The COVID-19 pandemic has made its way to the U.S. and while it has affected most facets of life, hammering the stock markets and the economy, the question remains: How will the coronavirus affect Social Security?
There’s no doubt the U.S. is reeling right now as millions across the nation stay at home, forcing businesses to lay off workers and adjust their outlooks for the future.
While Social Security may not be directly impacted through policy change or a similar course of action, it will definitely feel the ripple effects.
From lower payroll taxes collections hurting future funding to lowered cost-of-living-adjustments, here are three biggest ways the coronavirus will affect Social Security.
3 Ways Coronavirus Will Affect on Social Security
Lower Payroll Tax Collection
Social Security is funded through a 12.4% (split between employer and employee) tax on earned income up to $137,000 for 2020, but that collection relies on people staying in the workforce and earning wages.

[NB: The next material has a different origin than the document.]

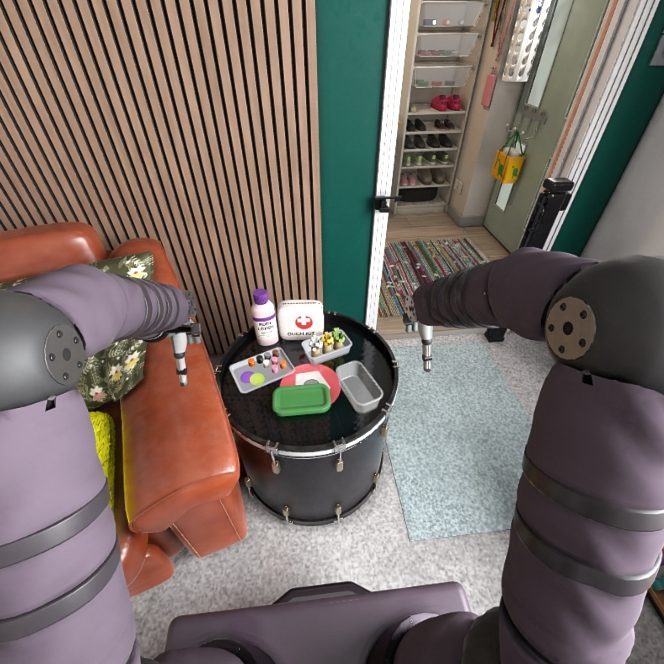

The COVID-19 pandemic has caused many businesses to either close entirely or greatly downsize their output and lay off hundreds of thousands and potentially millions of Americans for an uncertain amount of time. With a smaller workforce comes a smaller amount of taxes collected.
In 2018, the Social Security Administration collected $885.1 billion from the payroll tax alone, and the benefits program is due to become insolvent by 2035.
While Social Security’s coffers won’t run completely dry if a funding solution isn’t found, benefits are projected to be reduced by at least 20%. It would not surprise me at all to see that 2035 deadline moved up somewhat if less taxes are collected in 2020 because of the coronavirus.
The Social Security Board of Trustees also projects 2020 will be the first year the benefits program will pay out more than it brings in as baby boomers exit the workforce to the tune of about 10,000 a day. While Social Security has $2.9 trillion in reserves, that number will decrease by around $4 billion in 2020, and that was before the pandemic hit.
While that number isn’t huge compared to the overall size of Social Security’s coffers, it will most likely go up as less taxes are collected.
Coronavirus Pandemic Could Push Down the Social Security COLA
Social Security calculates a new cost-of-living adjustment (COLA) every year, which is intended to increase monthly checks so the amounts can try to keep up with the rise of living expenses for older Americans due in part to inflation.
Here is how the yearly COLA is calculated, per MSN:
The program’s COLA is determined by comparing the average third-quarter reading (July-September) of the Consumer Price Index for Urban Wage Earners and Clerical Workers (CPI-W) in the current year to the average third-quarter reading of the CPI-W in the previous year.
If the CPI-W reading increases from one year to the next, beneficiaries receive a positive COLA that’s commensurate with the percentage increase and rounded to the nearest tenth of a percent.
Inflation has been fairly healthy when looking at costs of food, shelter or health care. But energy prices have plummeted as demand for oil has crashed amid an ongoing price war, and the fact that people aren’t traveling as much during the outbreak.
With low energy prices and a recession — which saps consumer spending — all but certain at this point, the Social Security COLA could take a big hit, or even go to zero, in 2021. The COLA was 1.6% in 2020, but it didn’t go up in 2010, 2011 or 2016.
Social Security Offices Aren’t Open for Visitors
The SSA recently announced that all Social Security offices in the U.S. are closed to in-person visits starting March 17, and it did not place an end date on these closures.
Luckily, the SSA has provided many services through its online portal, and it even has a fairly robust FAQ for inquiries about services provided while the offices are closed to visitors. You can also call your local office as employees are still on-site, or working from home themselves, but the SSA says to try doing things online before calling.
The coronavirus is clearly changing the way the U.S. does things, and Social Security is no different.
While benefits have not been changed yet because of the outbreak, the coronavirus will have an affect on Social Security in 2020 and beyond.